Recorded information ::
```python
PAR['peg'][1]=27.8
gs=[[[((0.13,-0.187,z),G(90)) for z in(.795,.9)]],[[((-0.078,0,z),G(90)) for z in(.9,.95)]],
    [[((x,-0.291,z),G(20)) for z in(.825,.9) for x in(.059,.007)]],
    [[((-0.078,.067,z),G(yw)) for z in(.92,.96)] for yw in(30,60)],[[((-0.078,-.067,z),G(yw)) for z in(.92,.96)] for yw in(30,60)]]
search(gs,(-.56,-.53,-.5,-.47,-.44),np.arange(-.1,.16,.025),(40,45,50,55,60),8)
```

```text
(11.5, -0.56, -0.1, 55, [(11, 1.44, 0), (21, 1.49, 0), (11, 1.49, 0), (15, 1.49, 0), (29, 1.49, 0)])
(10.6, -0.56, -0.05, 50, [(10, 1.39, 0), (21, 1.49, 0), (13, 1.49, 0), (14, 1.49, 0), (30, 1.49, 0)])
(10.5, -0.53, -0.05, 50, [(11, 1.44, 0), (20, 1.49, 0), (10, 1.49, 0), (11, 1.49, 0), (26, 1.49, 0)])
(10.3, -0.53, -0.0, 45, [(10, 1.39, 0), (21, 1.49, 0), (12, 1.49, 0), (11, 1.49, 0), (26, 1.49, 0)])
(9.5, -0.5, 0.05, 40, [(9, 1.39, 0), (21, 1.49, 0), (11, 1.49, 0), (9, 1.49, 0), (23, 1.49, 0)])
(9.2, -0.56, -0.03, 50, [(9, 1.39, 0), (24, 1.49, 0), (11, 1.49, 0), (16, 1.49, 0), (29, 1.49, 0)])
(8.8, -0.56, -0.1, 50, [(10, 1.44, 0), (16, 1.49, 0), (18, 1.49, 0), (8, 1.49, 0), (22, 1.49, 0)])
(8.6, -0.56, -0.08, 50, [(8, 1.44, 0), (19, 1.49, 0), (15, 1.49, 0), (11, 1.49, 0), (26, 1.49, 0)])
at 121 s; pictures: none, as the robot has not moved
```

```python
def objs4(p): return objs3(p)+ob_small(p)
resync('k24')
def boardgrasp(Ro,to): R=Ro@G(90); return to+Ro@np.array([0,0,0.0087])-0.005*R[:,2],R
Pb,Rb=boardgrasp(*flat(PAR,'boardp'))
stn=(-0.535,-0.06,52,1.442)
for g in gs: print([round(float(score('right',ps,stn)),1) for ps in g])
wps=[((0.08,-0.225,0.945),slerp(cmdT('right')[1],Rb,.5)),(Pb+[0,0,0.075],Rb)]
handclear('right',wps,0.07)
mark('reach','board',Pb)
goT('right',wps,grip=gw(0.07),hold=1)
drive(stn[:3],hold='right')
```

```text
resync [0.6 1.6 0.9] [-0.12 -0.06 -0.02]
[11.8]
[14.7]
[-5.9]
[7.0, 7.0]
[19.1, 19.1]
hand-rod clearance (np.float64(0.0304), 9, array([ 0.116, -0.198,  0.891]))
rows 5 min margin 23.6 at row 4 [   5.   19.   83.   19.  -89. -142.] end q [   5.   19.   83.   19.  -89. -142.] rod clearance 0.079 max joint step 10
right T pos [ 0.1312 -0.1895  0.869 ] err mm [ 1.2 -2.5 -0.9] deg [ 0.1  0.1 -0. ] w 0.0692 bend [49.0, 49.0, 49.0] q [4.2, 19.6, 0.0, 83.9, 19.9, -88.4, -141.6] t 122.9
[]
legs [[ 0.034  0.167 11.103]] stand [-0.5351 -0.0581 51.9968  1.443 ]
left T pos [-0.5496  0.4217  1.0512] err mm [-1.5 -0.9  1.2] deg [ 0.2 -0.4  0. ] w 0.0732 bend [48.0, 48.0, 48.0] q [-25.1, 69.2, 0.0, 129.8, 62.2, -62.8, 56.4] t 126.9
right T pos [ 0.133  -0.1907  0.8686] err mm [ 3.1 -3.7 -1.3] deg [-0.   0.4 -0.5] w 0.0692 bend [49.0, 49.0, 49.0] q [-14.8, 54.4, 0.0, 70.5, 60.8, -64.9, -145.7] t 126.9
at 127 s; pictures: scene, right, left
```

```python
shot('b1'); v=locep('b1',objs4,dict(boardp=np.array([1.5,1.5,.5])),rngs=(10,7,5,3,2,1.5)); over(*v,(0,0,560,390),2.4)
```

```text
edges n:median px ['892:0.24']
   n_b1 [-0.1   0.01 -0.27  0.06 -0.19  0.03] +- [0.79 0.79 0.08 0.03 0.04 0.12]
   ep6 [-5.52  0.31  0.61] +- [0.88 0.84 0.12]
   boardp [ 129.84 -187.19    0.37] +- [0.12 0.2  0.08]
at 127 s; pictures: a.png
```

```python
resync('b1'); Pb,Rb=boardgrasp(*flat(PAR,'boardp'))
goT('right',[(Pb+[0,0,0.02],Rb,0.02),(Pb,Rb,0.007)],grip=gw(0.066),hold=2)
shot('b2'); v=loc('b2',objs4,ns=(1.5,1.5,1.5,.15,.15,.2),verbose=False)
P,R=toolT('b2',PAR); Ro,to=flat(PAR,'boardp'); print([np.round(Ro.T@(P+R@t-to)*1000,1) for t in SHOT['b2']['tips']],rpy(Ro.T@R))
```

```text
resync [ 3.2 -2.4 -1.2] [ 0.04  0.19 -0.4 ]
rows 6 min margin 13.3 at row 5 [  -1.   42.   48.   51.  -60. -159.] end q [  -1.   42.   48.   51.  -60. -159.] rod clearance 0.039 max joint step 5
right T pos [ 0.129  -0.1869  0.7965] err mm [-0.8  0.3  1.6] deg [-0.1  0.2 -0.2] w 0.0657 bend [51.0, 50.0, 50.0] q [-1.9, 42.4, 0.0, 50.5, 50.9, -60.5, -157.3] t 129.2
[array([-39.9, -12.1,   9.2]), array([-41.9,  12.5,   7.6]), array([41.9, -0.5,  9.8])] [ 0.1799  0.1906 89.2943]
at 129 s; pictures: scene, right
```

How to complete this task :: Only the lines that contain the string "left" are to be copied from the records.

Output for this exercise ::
left T pos [-0.5496  0.4217  1.0512] err mm [-1.5 -0.9  1.2] deg [ 0.2 -0.4  0. ] w 0.0732 bend [48.0, 48.0, 48.0] q [-25.1, 69.2, 0.0, 129.8, 62.2, -62.8, 56.4] t 126.9
at 127 s; pictures: scene, right, left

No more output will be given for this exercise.